Мужчина аккуратно, стоя в пол оборота к оборотню, расстегнул ремень на брюках и спустил их с бёдер. Он не смотрел на оборотня, но в комнате стояла такая тишина и «висело» напряжение, что эльф немного сам смутился. Он быстро подхватил свои вещи и скрылся в ванной комнате, защёлкнув замок за собой. Крон стал напротив зеркала и в темноте увидел своё отражение, чуть видное, но узнаваемое.
– Что ты творишь?! – спросил он у существа по ту сторону отражающей поверхности и нахмурился.
Руфус лежал на постели и смотрел в потолок. Белая краска была свежей, ровно покрывающей поверхность, как молоко. Его комната была самой маленькой и не потому, что ему такую выделили, нет – он выбрал сам. Работая в шахтах, в тёмных узких выемках угля, Руфус привык к этому. Даже вернувшись домой, он долгое время мучился бессонницей в тёплой уютной кровати, рядом с любимой женой.

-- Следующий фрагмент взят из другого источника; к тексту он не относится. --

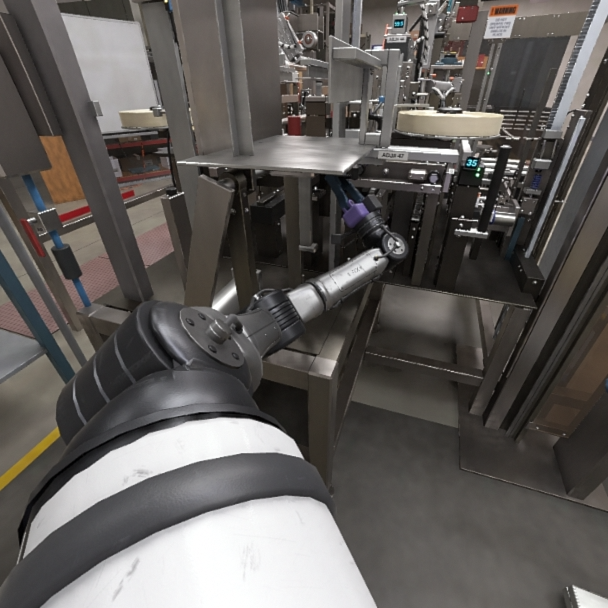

Гоблин подложил одну руку под голову, а вторую положил себе на грудь, на сердце, концентрируясь на его стуке. Руфус уже скучал по дочери и жене, оставшимися в их доме, но это была вынужденная мера. Заработная плата учителя могла обеспечить им не самую лучшую, но вполне хорошую жизнь.

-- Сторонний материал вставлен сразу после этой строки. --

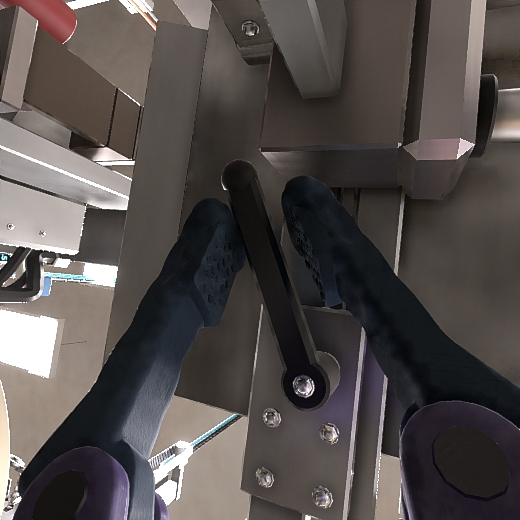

Он поднял руку и посмотрел на внутреннюю сторону ладони. Там ещё остались шрамы и мозоли от тяжёлой работы на шахте. Руфус медленно сжал ладонь, глядя на кулак и грустно вздохнул. Он совершенно не знал, как ему быть с детьми и с учителями – долгое время проведя среди таких же как он, гоблин отвык от общения. Руфус думал, как вообще начинать разговор, как спрашивать о чём-то и отвечать о своей жизни? Это так увлекло существо, что он уснул.
Глава 5. Шаткий мир
Ворон проспал завтрак. Повара могли и приготовить ему что-то отдельно, но он не стал их утруждать, попросив лишь чашку крепкого кофе. Он сидел один в столовой и, глядя в окно, пил спокойно горячий напиток. Ему слышались отдалённые голоса где-то на втором этаже и бубнёж поваров за стенкой. Ворон поднялся к себе – в столовой становилось слишком душно.
Сегодня была солнечная погода и мистер Фивз решил не повторять вчерашней ошибки и надеть лишь рубашку с тонкой нити льна, без пиджака. Мужчина выглядел лучше, чем вчера – хороший сон пошёл ему на пользу, как и сытный вкусный ужин. Стоя возле окна в своём кабинете, директор наслаждался открывающимся видом зелёных полей и конного пастбища. Общение с животными входило в школьную программу, прежде всего из-за оборотней, чтобы они научились двигаться, не пугая лошадей или других чутких животных. А это было очень сложно. Директор вдруг вспомнил о делах и подошёл к рабочему столу, но он ничего не успел сделать, как к нему постучались. Мужчина лениво подошёл и открыл дверь. Он поперхнулся последним глотком кофе, уставившись на прекрасную спутницу.